Bus driver attack boxer trained at Kinahan gym but is pal of The Monk
A FORMER professional boxer who pleaded guilty this week to breaking a bus driver’s nose was a close pal of gangland murder victims Gary and Gareth Hutch, who were killed in the Kinahan-Hutch feud.
However, Anthony Fitzgerald (32), who was at the Regency Hotel boxing weigh-in when gangster David Byrne was shot dead, had been training at Daniel Kinahan’s MGM gym before the bloody Hutch/Kinahan feud erupted.
Fitzgerald, who has no involvement in organised crime, fled from the Regency Hotel with family members in the aftermath of the gun attack.
Within days of the shocking incident, Fitzgerald – who was known in the ring as ‘Pride of Dublin’ – announced his retirement from boxing.
He would later be a prominent mourner at the funerals off feud victims Eddie Hutch Snr and Gareth Hutch.
It later emerged that father-of-two Fitzgerald was a co-owner of the Sunset House pub in Summerhill, which was the location where another feud victim –dissident Republican Michael Barr – was shot dead in April.
It is understood that Fitzgerald is a cousin of slain Gary Hutch, whose murder last September sparked the capital’s deadly gang feud which has now claimed nine lives.

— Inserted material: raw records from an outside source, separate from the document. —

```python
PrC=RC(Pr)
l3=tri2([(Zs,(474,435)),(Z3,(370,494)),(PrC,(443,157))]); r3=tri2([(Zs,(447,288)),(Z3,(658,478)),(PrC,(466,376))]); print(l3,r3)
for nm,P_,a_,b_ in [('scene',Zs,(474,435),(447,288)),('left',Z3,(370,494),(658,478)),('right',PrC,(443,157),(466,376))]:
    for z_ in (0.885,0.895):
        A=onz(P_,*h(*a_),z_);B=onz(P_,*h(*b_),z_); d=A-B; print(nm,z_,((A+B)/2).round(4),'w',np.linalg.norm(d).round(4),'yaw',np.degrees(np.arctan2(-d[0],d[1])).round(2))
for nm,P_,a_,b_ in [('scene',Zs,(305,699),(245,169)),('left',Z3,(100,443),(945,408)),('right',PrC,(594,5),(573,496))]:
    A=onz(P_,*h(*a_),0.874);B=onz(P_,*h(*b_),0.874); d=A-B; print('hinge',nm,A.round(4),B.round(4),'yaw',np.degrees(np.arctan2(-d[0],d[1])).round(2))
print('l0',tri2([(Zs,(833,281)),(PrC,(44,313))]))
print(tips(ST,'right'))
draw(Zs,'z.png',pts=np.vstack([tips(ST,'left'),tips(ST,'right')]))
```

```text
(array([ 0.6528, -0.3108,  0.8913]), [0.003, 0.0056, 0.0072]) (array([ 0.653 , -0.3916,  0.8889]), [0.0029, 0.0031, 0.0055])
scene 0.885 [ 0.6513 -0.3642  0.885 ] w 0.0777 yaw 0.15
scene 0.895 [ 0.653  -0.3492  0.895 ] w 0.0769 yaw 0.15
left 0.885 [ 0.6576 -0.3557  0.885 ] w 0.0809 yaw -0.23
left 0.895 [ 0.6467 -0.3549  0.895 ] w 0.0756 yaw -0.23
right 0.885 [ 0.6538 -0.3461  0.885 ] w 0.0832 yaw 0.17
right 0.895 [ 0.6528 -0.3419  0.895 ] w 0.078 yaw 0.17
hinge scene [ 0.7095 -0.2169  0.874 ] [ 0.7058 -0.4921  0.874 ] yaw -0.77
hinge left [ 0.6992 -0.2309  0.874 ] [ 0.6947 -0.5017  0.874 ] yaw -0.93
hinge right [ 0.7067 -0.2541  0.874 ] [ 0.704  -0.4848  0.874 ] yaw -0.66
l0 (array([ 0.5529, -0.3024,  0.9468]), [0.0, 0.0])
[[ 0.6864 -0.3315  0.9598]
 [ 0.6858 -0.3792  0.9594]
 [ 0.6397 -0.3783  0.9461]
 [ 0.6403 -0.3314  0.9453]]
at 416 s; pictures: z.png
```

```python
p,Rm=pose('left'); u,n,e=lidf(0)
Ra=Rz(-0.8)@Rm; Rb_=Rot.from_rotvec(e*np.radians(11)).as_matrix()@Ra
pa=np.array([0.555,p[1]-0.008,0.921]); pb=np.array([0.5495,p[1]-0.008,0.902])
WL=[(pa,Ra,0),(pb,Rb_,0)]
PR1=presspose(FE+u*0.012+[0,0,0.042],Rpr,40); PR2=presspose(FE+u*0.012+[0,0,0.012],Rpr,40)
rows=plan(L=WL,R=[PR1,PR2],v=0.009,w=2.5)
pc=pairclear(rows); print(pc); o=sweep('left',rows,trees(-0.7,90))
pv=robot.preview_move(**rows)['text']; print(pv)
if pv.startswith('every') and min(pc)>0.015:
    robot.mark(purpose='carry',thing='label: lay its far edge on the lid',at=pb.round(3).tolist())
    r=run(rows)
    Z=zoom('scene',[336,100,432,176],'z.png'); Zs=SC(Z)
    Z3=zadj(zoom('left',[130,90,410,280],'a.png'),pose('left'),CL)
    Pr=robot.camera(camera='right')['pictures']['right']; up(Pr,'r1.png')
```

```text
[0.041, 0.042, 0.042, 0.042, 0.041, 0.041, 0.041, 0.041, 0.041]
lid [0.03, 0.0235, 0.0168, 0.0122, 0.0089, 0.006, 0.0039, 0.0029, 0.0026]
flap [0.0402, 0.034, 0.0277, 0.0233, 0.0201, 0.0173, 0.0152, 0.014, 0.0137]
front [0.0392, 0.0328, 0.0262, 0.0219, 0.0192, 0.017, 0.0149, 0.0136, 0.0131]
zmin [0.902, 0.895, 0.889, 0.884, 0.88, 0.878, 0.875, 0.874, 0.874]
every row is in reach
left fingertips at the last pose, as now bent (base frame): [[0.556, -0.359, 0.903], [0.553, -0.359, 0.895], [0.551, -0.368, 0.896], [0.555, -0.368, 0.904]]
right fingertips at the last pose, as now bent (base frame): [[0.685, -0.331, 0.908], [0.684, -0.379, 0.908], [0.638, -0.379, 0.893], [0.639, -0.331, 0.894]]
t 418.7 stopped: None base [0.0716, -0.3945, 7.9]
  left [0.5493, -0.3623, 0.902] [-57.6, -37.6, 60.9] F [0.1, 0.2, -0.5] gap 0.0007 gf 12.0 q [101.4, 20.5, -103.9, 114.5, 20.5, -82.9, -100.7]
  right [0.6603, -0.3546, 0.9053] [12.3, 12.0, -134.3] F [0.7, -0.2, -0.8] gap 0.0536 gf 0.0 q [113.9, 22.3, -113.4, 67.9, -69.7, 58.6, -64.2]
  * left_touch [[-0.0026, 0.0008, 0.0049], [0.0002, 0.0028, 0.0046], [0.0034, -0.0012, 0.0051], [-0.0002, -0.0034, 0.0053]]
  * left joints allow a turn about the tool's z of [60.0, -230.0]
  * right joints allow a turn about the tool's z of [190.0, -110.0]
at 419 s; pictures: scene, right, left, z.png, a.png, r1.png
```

He has also been on friendly terms with on the-run senior crime figure Gerry ‘The Monk’ Hutch.
In fact, Fitzgerald learned to box at The Monk’s gym in Dublin’s north inner city.
Fitzgerald, who is from Gloucester Place in the capital’s north inner city, has 31 previous convictions including assault, criminal damage and two firearms and offensive weapons offences.
He has 23 road traffic offence convictions and was disqualified from driving for 10 years.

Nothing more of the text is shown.